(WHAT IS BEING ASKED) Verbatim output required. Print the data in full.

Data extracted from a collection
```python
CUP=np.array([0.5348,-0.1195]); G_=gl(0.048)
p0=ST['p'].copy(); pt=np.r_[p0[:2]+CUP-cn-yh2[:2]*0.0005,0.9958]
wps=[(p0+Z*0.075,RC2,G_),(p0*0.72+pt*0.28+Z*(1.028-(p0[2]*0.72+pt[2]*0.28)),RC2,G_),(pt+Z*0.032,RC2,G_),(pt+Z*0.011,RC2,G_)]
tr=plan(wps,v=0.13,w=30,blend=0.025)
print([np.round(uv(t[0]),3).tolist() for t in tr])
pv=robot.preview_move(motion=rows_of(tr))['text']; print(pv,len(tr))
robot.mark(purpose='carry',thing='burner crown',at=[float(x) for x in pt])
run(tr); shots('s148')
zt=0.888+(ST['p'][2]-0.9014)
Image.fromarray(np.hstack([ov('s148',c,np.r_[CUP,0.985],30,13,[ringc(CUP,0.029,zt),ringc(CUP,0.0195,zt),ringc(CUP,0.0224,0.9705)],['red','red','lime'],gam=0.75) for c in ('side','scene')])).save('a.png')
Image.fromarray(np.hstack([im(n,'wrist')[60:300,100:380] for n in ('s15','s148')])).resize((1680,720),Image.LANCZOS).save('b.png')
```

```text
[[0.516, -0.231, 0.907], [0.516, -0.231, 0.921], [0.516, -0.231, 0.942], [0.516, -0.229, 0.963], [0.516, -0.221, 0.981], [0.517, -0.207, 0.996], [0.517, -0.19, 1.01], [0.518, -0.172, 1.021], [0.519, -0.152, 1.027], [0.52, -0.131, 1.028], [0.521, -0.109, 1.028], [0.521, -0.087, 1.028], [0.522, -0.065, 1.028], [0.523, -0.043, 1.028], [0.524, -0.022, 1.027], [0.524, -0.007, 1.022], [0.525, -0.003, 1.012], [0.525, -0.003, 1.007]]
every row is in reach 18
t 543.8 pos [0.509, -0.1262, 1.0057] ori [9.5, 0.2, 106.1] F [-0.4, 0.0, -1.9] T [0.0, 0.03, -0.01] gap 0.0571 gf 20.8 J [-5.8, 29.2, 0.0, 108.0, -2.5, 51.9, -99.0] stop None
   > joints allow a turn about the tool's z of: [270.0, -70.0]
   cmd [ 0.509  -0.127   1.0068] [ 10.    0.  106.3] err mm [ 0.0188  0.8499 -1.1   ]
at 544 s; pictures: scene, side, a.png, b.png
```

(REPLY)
```python
CUP=np.array([0.5348,-0.1195]); G_=gl(0.048)
p0=ST['p'].copy(); pt=np.r_[p0[:2]+CUP-cn-yh2[:2]*0.0005,0.9958]
wps=[(p0+Z*0.075,RC2,G_),(p0*0.72+pt*0.28+Z*(1.028-(p0[2]*0.72+pt[2]*0.28)),RC2,G_),(pt+Z*0.032,RC2,G_),(pt+Z*0.011,RC2,G_)]
tr=plan(wps,v=0.13,w=30,blend=0.025)
print([np.round(uv(t[0]),3).tolist() for t in tr])
pv=robot.preview_move(motion=rows_of(tr))['text']; print(pv,len(tr))
robot.mark(purpose='carry',thing='burner crown',at=[float(x) for x in pt])
run(tr); shots('s148')
zt=0.888+(ST['p'][2]-0.9014)
Image.fromarray(np.hstack([ov('s148',c,np.r_[CUP,0.985],30,13,[ringc(CUP,0.029,zt),ringc(CUP,0.0195,zt),ringc(CUP,0.0224,0.9705)],['red','red','lime'],gam=0.75) for c in ('side','scene')])).save('a.png')
Image.fromarray(np.hstack([im(n,'wrist')[60:300,100:380] for n in ('s15','s148')])).resize((1680,720),Image.LANCZOS).save('b.png')
```

```text
[[0.516, -0.231, 0.907], [0.516, -0.231, 0.921], [0.516, -0.231, 0.942], [0.516, -0.229, 0.963], [0.516, -0.221, 0.981], [0.517, -0.207, 0.996], [0.517, -0.19, 1.01], [0.518, -0.172, 1.021], [0.519, -0.152, 1.027], [0.52, -0.131, 1.028], [0.521, -0.109, 1.028], [0.521, -0.087, 1.028], [0.522, -0.065, 1.028], [0.523, -0.043, 1.028], [0.524, -0.022, 1.027], [0.524, -0.007, 1.022], [0.525, -0.003, 1.012], [0.525, -0.003, 1.007]]
every row is in reach 18
t 543.8 pos [0.509, -0.1262, 1.0057] ori [9.5, 0.2, 106.1] F [-0.4, 0.0, -1.9] T [0.0, 0.03, -0.01] gap 0.0571 gf 20.8 J [-5.8, 29.2, 0.0, 108.0, -2.5, 51.9, -99.0] stop None
   > joints allow a turn about the tool's z of: [270.0, -70.0]
   cmd [ 0.509  -0.127   1.0068] [ 10.    0.  106.3] err mm [ 0.0188  0.8499 -1.1   ]
at 544 s; pictures: scene, side, a.png, b.png
```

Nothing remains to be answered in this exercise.